The mail came early today, bringing with it a very short note from Dart that was battered and torn, as though it had dragged itself all the way from his ship to her door.  She’s distressed to learn that he hasn’t received any mail for several weeks. She understands how important mail is and she’s been writing faithfully every day. She knows that he knows she loves him, but she also knows it’s nice to be reminded in a letter every now and then. She takes a little comfort in knowing that when his mail finally catches up with him, he’ll have a big stack to keep him happy for awhile.

Referring to his comment about never falling asleep on a date, she writes, “Speaking of falling asleep on a date – remember when you parked the car in Bruce Park last July 2? I had closed my eyes for a few minutes and when you spoke to me I didn’t answer you. It wasn’t because I was asleep. If you recall, I had leaked a few tears that afternoon and I was afraid that if I opened my eyes just then, with you looking at me, I would start to cry again. Crazy, sure, but that’s what you’ll have to put up with if you’re going to continue to make me so happy that I cry. That afternoon I wasn’t crying because I was happy, but because I realized how soon it would have to end. As it was, though, it lasted 24 hours longer than I thought it would. Gee, but I love you!”

That paragraph recalling Dart’s quick trip to Greenwich is such a powerful statement of the depth of feeling this young girl has for her sailor. She had that moment when she was so overcome by love for him that she should neither look at him nor speak, for fear of crumbling.

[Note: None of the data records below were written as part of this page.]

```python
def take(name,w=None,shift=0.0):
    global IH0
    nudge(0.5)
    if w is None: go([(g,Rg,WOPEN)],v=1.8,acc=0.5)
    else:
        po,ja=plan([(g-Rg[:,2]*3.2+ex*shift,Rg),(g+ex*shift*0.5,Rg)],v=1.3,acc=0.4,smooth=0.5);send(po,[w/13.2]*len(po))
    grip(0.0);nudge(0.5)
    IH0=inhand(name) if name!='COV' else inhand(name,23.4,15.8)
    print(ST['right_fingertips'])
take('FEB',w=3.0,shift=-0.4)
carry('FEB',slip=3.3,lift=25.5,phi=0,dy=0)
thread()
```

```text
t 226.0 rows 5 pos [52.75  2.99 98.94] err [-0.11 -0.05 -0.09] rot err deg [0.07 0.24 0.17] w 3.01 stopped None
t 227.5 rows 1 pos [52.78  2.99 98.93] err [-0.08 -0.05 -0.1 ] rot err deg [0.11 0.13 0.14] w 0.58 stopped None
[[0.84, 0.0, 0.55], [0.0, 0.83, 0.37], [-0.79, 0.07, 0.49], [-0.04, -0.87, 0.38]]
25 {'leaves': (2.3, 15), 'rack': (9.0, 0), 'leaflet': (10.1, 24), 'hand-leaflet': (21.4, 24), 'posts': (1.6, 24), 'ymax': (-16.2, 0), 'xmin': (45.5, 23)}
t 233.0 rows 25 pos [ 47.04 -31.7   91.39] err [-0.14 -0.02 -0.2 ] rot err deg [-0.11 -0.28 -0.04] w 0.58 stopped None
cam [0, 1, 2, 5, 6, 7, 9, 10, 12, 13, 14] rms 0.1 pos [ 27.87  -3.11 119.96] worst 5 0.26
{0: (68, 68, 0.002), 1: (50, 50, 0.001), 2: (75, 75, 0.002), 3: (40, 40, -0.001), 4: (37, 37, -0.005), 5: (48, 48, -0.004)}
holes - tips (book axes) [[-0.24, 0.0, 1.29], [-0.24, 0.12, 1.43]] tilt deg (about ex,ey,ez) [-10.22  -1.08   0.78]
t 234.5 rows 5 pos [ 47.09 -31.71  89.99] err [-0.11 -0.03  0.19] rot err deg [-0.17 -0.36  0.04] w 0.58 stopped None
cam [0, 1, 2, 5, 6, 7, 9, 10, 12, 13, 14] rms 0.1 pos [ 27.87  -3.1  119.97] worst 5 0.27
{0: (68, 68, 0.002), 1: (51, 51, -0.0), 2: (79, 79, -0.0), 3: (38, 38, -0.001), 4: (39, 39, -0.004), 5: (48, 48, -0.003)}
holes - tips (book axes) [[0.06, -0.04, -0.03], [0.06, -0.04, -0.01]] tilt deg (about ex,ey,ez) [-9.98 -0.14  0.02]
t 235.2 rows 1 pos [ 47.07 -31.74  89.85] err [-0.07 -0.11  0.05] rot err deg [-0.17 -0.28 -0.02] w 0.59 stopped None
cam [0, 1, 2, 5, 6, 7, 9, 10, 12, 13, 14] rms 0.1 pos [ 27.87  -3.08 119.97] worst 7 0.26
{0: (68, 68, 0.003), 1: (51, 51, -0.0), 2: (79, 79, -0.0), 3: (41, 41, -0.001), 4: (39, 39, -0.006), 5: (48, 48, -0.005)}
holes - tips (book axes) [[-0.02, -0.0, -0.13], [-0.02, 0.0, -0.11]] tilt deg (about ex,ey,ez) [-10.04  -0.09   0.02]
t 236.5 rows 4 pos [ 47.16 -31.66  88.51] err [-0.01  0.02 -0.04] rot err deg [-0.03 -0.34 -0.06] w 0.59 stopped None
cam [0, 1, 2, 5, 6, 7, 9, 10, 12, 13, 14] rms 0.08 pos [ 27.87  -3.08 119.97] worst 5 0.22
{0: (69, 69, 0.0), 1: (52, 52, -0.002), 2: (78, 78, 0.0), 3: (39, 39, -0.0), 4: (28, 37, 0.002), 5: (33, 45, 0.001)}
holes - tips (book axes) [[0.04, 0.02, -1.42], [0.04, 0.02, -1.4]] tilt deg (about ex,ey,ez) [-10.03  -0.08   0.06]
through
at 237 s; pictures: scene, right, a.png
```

She tells Dart about a recent letter from Gordon where he mentions a change in censoring policies. She hopes Dart will have the same opportunity to discuss where he’s been and what he’s been up to. Then she lists the places Gordon was between last May and 30 days ago, asking Dart if he’d seen any of those same locations. It serves as a reminder how expansive the Pacific Ocean really is.

She’s been studying a big world map at one of her client’s homes and was looking at the international date line. It all makes Dart seem even further away – not just in miles, but also in days.

That’s all she can think to write about, but she’ll be back tomorrow.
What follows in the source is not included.